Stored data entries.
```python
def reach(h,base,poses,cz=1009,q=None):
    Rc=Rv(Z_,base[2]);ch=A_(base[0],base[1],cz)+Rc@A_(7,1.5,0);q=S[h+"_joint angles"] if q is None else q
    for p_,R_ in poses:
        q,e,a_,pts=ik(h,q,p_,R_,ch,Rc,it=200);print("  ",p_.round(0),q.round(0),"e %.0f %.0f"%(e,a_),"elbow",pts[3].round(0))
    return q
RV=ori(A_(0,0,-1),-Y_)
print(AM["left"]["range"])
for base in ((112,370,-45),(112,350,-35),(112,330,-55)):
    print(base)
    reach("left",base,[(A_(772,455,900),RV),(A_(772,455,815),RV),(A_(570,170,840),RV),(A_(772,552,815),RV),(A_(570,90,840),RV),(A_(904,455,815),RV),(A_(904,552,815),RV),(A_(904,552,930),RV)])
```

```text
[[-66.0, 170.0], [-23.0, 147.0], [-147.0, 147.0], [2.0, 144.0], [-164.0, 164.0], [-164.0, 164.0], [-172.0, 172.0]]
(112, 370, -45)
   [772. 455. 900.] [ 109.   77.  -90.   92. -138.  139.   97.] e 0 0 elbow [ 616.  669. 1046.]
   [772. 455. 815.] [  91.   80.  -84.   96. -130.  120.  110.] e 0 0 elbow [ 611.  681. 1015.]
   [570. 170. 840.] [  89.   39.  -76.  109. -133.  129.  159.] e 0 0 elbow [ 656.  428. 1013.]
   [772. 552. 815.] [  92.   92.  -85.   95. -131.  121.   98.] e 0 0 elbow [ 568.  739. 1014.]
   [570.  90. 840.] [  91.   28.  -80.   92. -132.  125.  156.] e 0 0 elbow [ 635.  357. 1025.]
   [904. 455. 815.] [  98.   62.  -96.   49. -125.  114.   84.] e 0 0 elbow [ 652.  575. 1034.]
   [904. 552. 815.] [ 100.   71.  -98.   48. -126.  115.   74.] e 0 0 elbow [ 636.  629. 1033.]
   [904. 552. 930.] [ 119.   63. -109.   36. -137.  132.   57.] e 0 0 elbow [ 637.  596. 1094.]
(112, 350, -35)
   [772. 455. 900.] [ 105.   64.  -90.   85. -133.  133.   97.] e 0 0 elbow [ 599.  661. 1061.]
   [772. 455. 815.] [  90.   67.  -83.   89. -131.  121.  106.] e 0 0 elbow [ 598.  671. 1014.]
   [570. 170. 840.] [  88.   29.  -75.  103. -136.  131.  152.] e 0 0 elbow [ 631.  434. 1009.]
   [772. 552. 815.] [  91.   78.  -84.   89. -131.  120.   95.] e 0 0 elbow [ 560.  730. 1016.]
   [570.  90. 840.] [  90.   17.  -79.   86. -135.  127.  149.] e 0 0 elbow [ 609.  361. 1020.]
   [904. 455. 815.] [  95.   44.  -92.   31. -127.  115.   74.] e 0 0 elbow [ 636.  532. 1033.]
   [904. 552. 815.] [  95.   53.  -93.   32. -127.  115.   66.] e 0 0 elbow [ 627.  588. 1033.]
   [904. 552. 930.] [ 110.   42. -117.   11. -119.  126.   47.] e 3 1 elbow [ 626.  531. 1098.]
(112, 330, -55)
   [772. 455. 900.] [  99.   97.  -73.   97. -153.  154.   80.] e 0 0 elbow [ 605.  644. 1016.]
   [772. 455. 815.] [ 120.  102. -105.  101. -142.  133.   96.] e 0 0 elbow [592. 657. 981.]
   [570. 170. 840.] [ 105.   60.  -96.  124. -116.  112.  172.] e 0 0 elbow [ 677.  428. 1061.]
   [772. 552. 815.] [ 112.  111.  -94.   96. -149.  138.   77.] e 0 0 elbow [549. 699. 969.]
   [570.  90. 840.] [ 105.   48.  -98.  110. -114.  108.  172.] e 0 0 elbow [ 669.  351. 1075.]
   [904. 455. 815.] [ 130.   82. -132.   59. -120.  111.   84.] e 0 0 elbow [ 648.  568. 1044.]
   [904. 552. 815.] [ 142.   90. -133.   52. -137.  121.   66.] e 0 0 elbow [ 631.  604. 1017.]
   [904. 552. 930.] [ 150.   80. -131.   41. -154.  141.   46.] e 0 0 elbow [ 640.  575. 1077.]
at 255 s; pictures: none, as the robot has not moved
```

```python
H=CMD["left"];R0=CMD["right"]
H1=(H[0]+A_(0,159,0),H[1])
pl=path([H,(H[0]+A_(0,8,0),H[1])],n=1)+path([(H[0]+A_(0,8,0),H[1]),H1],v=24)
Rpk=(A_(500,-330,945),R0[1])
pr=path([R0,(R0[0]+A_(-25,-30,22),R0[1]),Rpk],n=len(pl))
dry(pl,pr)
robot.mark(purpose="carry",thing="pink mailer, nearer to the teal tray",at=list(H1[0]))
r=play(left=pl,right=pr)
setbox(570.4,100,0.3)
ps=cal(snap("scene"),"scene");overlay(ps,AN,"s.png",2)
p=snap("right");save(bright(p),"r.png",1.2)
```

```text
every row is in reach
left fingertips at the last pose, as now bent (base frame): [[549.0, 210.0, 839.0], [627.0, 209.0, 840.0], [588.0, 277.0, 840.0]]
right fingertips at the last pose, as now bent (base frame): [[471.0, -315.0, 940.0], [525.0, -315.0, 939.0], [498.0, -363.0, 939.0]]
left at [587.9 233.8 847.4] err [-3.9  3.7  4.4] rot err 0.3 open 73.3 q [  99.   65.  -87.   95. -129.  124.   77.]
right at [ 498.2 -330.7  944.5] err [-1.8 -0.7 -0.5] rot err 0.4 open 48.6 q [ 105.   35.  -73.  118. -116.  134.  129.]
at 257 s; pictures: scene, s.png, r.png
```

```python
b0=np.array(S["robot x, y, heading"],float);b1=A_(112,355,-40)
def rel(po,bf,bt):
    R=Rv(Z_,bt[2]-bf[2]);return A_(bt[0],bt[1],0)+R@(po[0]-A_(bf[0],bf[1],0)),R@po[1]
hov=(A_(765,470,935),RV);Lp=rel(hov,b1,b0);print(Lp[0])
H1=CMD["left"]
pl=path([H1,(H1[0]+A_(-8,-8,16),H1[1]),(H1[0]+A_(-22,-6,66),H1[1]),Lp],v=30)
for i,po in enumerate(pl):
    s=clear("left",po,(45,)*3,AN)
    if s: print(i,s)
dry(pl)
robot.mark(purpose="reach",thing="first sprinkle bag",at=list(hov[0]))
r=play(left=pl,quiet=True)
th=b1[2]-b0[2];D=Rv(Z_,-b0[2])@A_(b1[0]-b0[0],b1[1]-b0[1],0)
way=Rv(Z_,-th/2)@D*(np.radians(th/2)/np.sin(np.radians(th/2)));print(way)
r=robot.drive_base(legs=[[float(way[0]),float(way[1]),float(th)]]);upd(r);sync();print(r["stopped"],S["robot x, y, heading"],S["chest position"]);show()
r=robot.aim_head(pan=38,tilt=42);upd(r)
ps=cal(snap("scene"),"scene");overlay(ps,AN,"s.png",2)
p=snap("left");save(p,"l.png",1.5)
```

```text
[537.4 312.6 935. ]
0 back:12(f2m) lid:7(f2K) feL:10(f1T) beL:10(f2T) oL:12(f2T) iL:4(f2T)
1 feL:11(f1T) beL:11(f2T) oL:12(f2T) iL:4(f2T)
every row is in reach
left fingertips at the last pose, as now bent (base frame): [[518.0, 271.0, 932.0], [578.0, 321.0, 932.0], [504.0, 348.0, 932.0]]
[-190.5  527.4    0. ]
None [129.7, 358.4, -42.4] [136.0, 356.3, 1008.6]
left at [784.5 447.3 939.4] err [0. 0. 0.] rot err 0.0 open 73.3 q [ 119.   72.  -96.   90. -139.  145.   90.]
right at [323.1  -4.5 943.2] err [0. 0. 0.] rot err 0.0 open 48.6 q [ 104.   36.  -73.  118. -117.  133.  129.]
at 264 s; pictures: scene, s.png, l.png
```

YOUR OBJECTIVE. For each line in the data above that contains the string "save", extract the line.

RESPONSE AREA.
p=snap("right");save(bright(p),"r.png",1.2)
p=snap("left");save(p,"l.png",1.5)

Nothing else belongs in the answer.